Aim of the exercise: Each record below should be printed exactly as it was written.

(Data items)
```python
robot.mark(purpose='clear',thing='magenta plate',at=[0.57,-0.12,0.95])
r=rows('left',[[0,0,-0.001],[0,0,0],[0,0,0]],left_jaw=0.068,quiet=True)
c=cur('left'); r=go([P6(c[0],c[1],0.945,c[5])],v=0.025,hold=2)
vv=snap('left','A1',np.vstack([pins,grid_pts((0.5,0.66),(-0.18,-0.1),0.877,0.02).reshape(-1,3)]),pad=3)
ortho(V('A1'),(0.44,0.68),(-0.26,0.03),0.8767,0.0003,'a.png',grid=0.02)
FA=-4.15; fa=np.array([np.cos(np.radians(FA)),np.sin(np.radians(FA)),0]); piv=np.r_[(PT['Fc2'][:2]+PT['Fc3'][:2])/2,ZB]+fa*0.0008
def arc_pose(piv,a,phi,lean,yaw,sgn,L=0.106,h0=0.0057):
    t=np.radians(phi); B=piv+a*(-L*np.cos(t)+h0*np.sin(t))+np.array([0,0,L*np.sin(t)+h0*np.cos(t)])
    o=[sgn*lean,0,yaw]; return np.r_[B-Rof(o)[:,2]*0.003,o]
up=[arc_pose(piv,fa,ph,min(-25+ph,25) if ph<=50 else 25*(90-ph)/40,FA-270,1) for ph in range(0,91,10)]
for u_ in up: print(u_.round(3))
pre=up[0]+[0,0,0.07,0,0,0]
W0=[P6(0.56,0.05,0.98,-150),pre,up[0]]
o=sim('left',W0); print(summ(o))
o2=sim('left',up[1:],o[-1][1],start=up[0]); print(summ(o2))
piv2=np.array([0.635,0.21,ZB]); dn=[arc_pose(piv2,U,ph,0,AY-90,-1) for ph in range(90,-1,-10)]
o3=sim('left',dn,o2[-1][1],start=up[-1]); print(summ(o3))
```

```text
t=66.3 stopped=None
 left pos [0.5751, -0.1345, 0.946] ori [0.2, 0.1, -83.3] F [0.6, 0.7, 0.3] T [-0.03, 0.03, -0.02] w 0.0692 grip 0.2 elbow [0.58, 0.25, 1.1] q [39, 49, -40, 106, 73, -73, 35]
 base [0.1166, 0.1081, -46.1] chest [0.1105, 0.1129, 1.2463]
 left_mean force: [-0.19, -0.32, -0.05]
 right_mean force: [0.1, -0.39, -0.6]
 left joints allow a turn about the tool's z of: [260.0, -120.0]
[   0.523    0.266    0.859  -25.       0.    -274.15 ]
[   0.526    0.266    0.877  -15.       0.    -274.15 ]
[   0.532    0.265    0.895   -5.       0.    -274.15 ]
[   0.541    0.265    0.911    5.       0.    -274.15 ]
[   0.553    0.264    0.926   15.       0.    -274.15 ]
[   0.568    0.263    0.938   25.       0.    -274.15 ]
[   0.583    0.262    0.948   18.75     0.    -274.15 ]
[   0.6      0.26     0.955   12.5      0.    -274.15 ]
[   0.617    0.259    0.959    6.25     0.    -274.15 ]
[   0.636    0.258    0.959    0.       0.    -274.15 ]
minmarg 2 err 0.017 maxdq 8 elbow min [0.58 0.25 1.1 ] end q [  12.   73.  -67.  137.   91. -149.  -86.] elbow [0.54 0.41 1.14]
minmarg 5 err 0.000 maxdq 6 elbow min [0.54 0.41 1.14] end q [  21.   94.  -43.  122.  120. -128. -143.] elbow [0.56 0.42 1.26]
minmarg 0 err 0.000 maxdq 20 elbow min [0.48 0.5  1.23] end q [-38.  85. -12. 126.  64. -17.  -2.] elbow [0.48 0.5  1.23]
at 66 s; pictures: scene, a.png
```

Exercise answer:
```python
robot.mark(purpose='clear',thing='magenta plate',at=[0.57,-0.12,0.95])
r=rows('left',[[0,0,-0.001],[0,0,0],[0,0,0]],left_jaw=0.068,quiet=True)
c=cur('left'); r=go([P6(c[0],c[1],0.945,c[5])],v=0.025,hold=2)
vv=snap('left','A1',np.vstack([pins,grid_pts((0.5,0.66),(-0.18,-0.1),0.877,0.02).reshape(-1,3)]),pad=3)
ortho(V('A1'),(0.44,0.68),(-0.26,0.03),0.8767,0.0003,'a.png',grid=0.02)
FA=-4.15; fa=np.array([np.cos(np.radians(FA)),np.sin(np.radians(FA)),0]); piv=np.r_[(PT['Fc2'][:2]+PT['Fc3'][:2])/2,ZB]+fa*0.0008
def arc_pose(piv,a,phi,lean,yaw,sgn,L=0.106,h0=0.0057):
    t=np.radians(phi); B=piv+a*(-L*np.cos(t)+h0*np.sin(t))+np.array([0,0,L*np.sin(t)+h0*np.cos(t)])
    o=[sgn*lean,0,yaw]; return np.r_[B-Rof(o)[:,2]*0.003,o]
up=[arc_pose(piv,fa,ph,min(-25+ph,25) if ph<=50 else 25*(90-ph)/40,FA-270,1) for ph in range(0,91,10)]
for u_ in up: print(u_.round(3))
pre=up[0]+[0,0,0.07,0,0,0]
W0=[P6(0.56,0.05,0.98,-150),pre,up[0]]
o=sim('left',W0); print(summ(o))
o2=sim('left',up[1:],o[-1][1],start=up[0]); print(summ(o2))
piv2=np.array([0.635,0.21,ZB]); dn=[arc_pose(piv2,U,ph,0,AY-90,-1) for ph in range(90,-1,-10)]
o3=sim('left',dn,o2[-1][1],start=up[-1]); print(summ(o3))
```

```text
t=66.3 stopped=None
 left pos [0.5751, -0.1345, 0.946] ori [0.2, 0.1, -83.3] F [0.6, 0.7, 0.3] T [-0.03, 0.03, -0.02] w 0.0692 grip 0.2 elbow [0.58, 0.25, 1.1] q [39, 49, -40, 106, 73, -73, 35]
 base [0.1166, 0.1081, -46.1] chest [0.1105, 0.1129, 1.2463]
 left_mean force: [-0.19, -0.32, -0.05]
 right_mean force: [0.1, -0.39, -0.6]
 left joints allow a turn about the tool's z of: [260.0, -120.0]
[   0.523    0.266    0.859  -25.       0.    -274.15 ]
[   0.526    0.266    0.877  -15.       0.    -274.15 ]
[   0.532    0.265    0.895   -5.       0.    -274.15 ]
[   0.541    0.265    0.911    5.       0.    -274.15 ]
[   0.553    0.264    0.926   15.       0.    -274.15 ]
[   0.568    0.263    0.938   25.       0.    -274.15 ]
[   0.583    0.262    0.948   18.75     0.    -274.15 ]
[   0.6      0.26     0.955   12.5      0.    -274.15 ]
[   0.617    0.259    0.959    6.25     0.    -274.15 ]
[   0.636    0.258    0.959    0.       0.    -274.15 ]
minmarg 2 err 0.017 maxdq 8 elbow min [0.58 0.25 1.1 ] end q [  12.   73.  -67.  137.   91. -149.  -86.] elbow [0.54 0.41 1.14]
minmarg 5 err 0.000 maxdq 6 elbow min [0.54 0.41 1.14] end q [  21.   94.  -43.  122.  120. -128. -143.] elbow [0.56 0.42 1.26]
minmarg 0 err 0.000 maxdq 20 elbow min [0.48 0.5  1.23] end q [-38.  85. -12. 126.  64. -17.  -2.] elbow [0.48 0.5  1.23]
at 66 s; pictures: scene, a.png
```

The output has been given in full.